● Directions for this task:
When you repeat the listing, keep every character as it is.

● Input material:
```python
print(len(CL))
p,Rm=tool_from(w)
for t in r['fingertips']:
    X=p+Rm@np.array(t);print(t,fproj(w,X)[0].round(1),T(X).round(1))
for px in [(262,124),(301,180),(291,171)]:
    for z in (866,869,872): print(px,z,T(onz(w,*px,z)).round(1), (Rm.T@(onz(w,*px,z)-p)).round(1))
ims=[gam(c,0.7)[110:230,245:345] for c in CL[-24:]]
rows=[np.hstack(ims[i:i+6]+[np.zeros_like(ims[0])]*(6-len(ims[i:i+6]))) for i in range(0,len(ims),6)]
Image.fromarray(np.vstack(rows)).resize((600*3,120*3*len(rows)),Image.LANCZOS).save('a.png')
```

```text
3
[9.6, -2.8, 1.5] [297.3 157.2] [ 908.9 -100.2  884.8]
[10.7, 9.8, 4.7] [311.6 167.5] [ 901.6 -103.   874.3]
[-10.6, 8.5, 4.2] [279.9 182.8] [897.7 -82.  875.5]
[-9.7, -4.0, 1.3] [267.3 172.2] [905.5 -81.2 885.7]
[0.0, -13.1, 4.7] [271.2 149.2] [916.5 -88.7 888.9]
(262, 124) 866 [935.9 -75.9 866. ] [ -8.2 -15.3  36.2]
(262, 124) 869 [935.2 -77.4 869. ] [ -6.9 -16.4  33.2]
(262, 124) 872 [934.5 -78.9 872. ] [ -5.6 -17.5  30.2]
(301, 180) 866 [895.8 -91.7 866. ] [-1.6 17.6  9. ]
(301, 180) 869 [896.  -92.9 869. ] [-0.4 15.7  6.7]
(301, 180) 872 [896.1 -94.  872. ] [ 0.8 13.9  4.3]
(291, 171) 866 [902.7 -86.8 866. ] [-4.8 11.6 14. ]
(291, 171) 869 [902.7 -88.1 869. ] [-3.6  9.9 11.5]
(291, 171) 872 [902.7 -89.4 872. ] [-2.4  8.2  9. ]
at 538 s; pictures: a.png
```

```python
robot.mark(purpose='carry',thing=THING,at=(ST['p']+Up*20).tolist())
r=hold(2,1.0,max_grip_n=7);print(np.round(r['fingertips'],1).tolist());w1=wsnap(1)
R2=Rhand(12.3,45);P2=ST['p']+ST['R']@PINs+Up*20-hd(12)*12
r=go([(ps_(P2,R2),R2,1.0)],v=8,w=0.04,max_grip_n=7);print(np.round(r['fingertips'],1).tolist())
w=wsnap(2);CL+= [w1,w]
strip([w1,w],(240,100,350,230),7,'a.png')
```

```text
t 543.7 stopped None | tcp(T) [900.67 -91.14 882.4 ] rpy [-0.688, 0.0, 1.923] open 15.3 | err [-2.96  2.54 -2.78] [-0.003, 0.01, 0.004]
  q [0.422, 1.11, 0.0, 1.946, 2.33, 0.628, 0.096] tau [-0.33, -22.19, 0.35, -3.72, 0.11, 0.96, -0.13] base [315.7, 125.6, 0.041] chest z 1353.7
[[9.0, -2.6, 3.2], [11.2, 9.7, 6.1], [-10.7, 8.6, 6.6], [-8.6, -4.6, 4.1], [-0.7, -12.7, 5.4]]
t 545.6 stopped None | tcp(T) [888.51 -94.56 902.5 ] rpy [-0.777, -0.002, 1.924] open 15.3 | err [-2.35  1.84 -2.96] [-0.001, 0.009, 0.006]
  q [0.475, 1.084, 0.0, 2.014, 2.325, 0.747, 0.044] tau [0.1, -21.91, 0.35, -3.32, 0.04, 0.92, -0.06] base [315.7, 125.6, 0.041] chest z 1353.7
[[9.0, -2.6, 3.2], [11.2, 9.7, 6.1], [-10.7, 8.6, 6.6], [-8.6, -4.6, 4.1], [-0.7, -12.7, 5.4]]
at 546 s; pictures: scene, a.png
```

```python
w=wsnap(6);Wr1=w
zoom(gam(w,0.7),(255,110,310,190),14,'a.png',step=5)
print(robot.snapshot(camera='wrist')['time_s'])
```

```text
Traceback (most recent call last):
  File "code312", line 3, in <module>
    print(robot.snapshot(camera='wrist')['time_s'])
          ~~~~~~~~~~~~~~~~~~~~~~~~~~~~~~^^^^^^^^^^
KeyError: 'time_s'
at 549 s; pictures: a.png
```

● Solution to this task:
```python
print(len(CL))
p,Rm=tool_from(w)
for t in r['fingertips']:
    X=p+Rm@np.array(t);print(t,fproj(w,X)[0].round(1),T(X).round(1))
for px in [(262,124),(301,180),(291,171)]:
    for z in (866,869,872): print(px,z,T(onz(w,*px,z)).round(1), (Rm.T@(onz(w,*px,z)-p)).round(1))
ims=[gam(c,0.7)[110:230,245:345] for c in CL[-24:]]
rows=[np.hstack(ims[i:i+6]+[np.zeros_like(ims[0])]*(6-len(ims[i:i+6]))) for i in range(0,len(ims),6)]
Image.fromarray(np.vstack(rows)).resize((600*3,120*3*len(rows)),Image.LANCZOS).save('a.png')
```

```text
3
[9.6, -2.8, 1.5] [297.3 157.2] [ 908.9 -100.2  884.8]
[10.7, 9.8, 4.7] [311.6 167.5] [ 901.6 -103.   874.3]
[-10.6, 8.5, 4.2] [279.9 182.8] [897.7 -82.  875.5]
[-9.7, -4.0, 1.3] [267.3 172.2] [905.5 -81.2 885.7]
[0.0, -13.1, 4.7] [271.2 149.2] [916.5 -88.7 888.9]
(262, 124) 866 [935.9 -75.9 866. ] [ -8.2 -15.3  36.2]
(262, 124) 869 [935.2 -77.4 869. ] [ -6.9 -16.4  33.2]
(262, 124) 872 [934.5 -78.9 872. ] [ -5.6 -17.5  30.2]
(301, 180) 866 [895.8 -91.7 866. ] [-1.6 17.6  9. ]
(301, 180) 869 [896.  -92.9 869. ] [-0.4 15.7  6.7]
(301, 180) 872 [896.1 -94.  872. ] [ 0.8 13.9  4.3]
(291, 171) 866 [902.7 -86.8 866. ] [-4.8 11.6 14. ]
(291, 171) 869 [902.7 -88.1 869. ] [-3.6  9.9 11.5]
(291, 171) 872 [902.7 -89.4 872. ] [-2.4  8.2  9. ]
at 538 s; pictures: a.png
```

```python
robot.mark(purpose='carry',thing=THING,at=(ST['p']+Up*20).tolist())
r=hold(2,1.0,max_grip_n=7);print(np.round(r['fingertips'],1).tolist());w1=wsnap(1)
R2=Rhand(12.3,45);P2=ST['p']+ST['R']@PINs+Up*20-hd(12)*12
r=go([(ps_(P2,R2),R2,1.0)],v=8,w=0.04,max_grip_n=7);print(np.round(r['fingertips'],1).tolist())
w=wsnap(2);CL+= [w1,w]
strip([w1,w],(240,100,350,230),7,'a.png')
```

```text
t 543.7 stopped None | tcp(T) [900.67 -91.14 882.4 ] rpy [-0.688, 0.0, 1.923] open 15.3 | err [-2.96  2.54 -2.78] [-0.003, 0.01, 0.004]
  q [0.422, 1.11, 0.0, 1.946, 2.33, 0.628, 0.096] tau [-0.33, -22.19, 0.35, -3.72, 0.11, 0.96, -0.13] base [315.7, 125.6, 0.041] chest z 1353.7
[[9.0, -2.6, 3.2], [11.2, 9.7, 6.1], [-10.7, 8.6, 6.6], [-8.6, -4.6, 4.1], [-0.7, -12.7, 5.4]]
t 545.6 stopped None | tcp(T) [888.51 -94.56 902.5 ] rpy [-0.777, -0.002, 1.924] open 15.3 | err [-2.35  1.84 -2.96] [-0.001, 0.009, 0.006]
  q [0.475, 1.084, 0.0, 2.014, 2.325, 0.747, 0.044] tau [0.1, -21.91, 0.35, -3.32, 0.04, 0.92, -0.06] base [315.7, 125.6, 0.041] chest z 1353.7
[[9.0, -2.6, 3.2], [11.2, 9.7, 6.1], [-10.7, 8.6, 6.6], [-8.6, -4.6, 4.1], [-0.7, -12.7, 5.4]]
at 546 s; pictures: scene, a.png
```

```python
w=wsnap(6);Wr1=w
zoom(gam(w,0.7),(255,110,310,190),14,'a.png',step=5)
print(robot.snapshot(camera='wrist')['time_s'])
```

```text
Traceback (most recent call last):
  File "code312", line 3, in <module>
    print(robot.snapshot(camera='wrist')['time_s'])
          ~~~~~~~~~~~~~~~~~~~~~~~~~~~~~~^^^^^^^^^^
KeyError: 'time_s'
at 549 s; pictures: a.png
```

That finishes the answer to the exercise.